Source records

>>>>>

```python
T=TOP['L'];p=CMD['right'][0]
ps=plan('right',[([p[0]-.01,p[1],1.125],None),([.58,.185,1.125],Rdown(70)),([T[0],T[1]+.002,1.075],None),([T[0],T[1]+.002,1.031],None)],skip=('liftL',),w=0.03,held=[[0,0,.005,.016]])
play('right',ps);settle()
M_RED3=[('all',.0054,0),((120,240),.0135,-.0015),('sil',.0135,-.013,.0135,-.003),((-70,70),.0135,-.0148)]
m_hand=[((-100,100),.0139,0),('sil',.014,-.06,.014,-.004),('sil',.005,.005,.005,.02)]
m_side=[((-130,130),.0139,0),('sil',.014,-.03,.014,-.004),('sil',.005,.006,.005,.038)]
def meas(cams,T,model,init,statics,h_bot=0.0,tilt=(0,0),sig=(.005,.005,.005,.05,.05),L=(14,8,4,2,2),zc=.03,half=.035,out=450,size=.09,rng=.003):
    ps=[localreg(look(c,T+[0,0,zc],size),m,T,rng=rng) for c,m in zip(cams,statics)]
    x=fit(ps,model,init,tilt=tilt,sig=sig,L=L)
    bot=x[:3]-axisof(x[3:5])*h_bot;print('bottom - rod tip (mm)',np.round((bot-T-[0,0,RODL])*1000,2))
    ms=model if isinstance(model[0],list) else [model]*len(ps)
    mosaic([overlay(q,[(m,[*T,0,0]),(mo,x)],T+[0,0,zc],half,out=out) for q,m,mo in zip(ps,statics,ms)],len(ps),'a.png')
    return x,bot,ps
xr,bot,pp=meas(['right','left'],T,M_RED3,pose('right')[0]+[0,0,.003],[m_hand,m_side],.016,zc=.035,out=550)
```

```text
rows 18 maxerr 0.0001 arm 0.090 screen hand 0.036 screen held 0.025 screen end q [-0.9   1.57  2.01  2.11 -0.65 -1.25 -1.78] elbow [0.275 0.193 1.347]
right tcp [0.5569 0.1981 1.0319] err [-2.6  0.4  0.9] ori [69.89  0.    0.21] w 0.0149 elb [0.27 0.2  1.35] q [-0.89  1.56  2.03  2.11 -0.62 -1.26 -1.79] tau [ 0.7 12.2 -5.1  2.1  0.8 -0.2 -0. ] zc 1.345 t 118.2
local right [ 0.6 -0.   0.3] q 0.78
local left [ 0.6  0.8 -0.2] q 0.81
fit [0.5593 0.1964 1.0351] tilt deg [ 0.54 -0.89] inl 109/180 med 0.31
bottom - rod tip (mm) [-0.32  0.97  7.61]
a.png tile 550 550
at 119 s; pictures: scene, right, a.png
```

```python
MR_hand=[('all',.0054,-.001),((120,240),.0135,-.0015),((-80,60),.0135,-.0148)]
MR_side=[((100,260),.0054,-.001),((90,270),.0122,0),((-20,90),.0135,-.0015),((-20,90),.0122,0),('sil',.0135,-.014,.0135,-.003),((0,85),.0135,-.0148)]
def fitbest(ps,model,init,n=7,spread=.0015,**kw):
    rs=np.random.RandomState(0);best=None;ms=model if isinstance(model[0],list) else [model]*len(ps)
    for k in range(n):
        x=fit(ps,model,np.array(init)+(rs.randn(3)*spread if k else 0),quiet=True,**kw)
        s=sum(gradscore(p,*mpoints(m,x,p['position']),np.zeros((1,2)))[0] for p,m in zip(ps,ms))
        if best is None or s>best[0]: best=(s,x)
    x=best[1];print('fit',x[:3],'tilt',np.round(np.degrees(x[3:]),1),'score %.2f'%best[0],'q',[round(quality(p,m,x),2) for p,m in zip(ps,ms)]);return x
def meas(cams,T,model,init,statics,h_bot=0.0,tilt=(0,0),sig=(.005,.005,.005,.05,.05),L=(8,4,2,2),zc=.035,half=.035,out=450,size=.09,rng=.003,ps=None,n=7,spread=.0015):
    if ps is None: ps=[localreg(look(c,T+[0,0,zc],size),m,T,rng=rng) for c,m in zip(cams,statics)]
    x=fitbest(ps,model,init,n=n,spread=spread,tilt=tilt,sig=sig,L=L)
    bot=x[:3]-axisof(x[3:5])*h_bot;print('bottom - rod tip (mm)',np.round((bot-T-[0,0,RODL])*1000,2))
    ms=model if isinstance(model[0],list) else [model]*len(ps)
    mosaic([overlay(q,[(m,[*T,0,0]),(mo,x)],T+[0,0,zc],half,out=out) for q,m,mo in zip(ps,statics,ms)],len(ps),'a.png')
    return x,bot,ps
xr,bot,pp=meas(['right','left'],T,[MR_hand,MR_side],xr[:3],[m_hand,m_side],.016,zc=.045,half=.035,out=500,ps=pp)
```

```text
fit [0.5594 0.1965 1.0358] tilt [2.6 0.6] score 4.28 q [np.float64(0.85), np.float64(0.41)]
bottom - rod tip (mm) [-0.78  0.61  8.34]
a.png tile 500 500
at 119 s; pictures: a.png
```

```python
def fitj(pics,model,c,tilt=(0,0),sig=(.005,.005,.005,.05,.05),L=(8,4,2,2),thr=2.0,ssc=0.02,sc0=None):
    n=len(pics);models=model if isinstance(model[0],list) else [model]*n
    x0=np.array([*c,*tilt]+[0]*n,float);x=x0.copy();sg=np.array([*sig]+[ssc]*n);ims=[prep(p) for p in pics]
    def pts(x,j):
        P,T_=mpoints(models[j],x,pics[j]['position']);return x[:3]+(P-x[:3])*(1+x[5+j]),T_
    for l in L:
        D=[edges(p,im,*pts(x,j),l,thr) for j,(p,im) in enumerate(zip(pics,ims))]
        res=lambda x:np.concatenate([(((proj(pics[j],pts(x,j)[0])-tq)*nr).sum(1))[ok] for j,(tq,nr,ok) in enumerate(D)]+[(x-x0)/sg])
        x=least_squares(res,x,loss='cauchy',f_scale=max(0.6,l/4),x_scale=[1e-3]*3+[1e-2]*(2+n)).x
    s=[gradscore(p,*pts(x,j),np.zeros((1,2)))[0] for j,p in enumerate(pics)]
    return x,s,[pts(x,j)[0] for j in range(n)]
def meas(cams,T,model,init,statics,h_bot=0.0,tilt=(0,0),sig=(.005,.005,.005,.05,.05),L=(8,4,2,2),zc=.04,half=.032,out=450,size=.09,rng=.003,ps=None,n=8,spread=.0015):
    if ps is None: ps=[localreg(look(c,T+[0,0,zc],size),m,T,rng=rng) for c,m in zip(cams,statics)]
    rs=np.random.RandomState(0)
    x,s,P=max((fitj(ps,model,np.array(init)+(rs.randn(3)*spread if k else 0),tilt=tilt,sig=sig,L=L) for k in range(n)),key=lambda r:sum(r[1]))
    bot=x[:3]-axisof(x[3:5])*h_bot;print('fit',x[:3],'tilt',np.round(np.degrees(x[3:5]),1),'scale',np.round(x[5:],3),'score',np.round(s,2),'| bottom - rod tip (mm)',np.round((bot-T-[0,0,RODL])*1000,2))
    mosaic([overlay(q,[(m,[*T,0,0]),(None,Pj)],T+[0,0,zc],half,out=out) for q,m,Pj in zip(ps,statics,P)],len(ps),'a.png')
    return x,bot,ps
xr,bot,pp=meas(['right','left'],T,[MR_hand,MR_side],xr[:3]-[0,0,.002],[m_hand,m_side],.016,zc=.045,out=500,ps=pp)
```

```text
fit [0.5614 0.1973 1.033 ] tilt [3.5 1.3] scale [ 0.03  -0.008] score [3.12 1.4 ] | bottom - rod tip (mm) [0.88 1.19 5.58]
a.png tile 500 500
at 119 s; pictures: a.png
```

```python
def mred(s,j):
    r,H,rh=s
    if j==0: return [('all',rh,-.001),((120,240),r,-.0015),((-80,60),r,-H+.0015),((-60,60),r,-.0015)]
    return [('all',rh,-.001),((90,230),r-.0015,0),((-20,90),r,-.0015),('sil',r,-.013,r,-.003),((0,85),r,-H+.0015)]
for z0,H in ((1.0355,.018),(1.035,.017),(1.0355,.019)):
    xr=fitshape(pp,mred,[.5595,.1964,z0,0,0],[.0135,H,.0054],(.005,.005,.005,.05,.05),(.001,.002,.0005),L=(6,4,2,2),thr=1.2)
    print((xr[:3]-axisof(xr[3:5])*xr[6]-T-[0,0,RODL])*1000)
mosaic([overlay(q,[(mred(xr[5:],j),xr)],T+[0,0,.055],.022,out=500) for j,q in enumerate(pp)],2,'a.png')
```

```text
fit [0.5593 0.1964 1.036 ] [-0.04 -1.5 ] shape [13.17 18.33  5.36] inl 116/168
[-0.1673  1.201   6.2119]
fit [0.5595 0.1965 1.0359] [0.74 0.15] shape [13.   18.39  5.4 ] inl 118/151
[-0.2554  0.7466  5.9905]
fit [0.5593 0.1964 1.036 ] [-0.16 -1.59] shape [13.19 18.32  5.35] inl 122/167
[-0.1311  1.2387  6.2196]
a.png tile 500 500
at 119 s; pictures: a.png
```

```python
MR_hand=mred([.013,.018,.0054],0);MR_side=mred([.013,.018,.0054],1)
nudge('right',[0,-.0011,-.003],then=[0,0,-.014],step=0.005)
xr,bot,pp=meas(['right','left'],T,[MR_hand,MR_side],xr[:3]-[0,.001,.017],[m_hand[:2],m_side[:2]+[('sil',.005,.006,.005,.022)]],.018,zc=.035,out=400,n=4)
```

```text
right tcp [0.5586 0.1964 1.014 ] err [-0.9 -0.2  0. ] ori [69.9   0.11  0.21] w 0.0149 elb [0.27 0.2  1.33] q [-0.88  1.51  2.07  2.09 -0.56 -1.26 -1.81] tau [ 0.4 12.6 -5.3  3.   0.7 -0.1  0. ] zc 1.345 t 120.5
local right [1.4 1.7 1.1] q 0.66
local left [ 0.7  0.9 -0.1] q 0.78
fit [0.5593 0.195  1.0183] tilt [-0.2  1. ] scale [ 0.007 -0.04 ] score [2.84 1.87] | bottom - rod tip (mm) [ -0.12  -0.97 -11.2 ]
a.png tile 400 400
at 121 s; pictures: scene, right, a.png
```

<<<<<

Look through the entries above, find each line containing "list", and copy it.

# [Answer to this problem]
    ms=model if isinstance(model[0],list) else [model]*len(ps)
    rs=np.random.RandomState(0);best=None;ms=model if isinstance(model[0],list) else [model]*len(ps)
    ms=model if isinstance(model[0],list) else [model]*len(ps)
    n=len(pics);models=model if isinstance(model[0],list) else [model]*n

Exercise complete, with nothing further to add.